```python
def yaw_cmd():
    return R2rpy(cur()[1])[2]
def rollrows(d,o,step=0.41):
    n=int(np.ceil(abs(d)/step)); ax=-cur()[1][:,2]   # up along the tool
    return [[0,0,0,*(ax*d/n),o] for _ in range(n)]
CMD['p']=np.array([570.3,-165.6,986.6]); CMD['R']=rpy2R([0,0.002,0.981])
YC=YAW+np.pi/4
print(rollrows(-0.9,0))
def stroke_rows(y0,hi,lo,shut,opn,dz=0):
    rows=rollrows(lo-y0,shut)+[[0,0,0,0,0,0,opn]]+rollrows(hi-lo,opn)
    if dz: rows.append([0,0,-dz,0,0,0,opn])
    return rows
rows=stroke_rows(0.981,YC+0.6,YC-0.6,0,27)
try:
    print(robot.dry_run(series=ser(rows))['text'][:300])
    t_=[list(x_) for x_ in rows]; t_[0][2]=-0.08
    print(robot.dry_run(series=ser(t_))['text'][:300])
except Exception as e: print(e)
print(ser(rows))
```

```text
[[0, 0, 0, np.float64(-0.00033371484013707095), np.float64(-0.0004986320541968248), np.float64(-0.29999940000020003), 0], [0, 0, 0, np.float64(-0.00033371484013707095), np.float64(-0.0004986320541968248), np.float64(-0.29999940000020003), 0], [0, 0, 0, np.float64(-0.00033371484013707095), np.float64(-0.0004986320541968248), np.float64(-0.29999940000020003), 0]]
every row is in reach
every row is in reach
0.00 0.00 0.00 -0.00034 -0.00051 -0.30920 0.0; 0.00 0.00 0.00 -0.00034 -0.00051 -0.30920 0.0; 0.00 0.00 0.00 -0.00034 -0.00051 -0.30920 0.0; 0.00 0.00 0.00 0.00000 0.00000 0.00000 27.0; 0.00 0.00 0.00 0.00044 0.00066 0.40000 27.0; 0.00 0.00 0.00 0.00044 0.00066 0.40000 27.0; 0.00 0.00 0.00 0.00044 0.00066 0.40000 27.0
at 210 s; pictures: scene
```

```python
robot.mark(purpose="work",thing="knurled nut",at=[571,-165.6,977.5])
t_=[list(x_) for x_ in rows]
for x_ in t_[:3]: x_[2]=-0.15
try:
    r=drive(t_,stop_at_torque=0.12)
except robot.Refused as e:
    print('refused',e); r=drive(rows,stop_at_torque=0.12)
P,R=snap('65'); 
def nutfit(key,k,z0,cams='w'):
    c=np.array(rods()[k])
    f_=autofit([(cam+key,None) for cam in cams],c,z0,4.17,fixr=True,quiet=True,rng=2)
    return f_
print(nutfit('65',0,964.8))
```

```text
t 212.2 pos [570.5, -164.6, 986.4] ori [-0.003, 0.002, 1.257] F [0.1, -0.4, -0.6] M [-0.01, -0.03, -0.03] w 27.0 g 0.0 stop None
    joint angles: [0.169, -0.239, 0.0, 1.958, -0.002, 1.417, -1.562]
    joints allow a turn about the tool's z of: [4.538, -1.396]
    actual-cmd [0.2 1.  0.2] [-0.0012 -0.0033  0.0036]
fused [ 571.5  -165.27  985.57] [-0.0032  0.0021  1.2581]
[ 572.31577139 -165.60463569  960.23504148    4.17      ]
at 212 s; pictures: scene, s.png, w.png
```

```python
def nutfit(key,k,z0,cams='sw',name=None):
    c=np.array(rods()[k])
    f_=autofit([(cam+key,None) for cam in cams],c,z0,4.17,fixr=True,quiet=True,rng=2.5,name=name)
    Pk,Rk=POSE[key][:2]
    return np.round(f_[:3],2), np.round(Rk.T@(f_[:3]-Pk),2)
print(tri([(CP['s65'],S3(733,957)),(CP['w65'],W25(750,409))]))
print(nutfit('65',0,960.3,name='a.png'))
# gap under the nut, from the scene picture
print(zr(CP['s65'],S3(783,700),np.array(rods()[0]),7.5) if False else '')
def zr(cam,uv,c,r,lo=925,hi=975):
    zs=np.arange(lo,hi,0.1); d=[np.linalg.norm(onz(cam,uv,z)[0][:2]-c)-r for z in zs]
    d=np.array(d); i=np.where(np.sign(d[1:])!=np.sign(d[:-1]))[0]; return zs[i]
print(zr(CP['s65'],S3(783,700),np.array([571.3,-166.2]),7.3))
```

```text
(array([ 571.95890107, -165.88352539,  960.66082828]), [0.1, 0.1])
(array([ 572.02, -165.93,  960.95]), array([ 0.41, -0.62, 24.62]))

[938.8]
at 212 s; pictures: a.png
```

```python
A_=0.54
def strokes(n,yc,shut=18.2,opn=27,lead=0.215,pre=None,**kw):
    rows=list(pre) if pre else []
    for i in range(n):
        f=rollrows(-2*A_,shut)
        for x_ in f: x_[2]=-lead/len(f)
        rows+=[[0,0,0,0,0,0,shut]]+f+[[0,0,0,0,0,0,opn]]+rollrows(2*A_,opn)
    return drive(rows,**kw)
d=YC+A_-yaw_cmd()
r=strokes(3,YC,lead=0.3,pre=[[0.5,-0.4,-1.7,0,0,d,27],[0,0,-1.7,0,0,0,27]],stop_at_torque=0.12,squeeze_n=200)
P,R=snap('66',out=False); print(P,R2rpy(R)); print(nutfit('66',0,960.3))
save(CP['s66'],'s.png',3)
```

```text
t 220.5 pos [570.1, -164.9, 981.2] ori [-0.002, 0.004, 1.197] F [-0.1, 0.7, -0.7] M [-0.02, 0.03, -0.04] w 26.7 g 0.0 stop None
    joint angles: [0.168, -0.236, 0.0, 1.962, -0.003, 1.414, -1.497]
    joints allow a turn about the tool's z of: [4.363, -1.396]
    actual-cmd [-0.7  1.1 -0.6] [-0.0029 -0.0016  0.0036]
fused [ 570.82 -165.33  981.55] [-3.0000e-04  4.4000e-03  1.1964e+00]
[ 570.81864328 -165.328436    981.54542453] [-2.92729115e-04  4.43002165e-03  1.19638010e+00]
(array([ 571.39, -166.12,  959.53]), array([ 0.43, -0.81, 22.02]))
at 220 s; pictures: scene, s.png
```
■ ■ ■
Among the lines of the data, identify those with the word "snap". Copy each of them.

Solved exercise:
P,R=snap('65'); 
P,R=snap('66',out=False); print(P,R2rpy(R)); print(nutfit('66',0,960.3))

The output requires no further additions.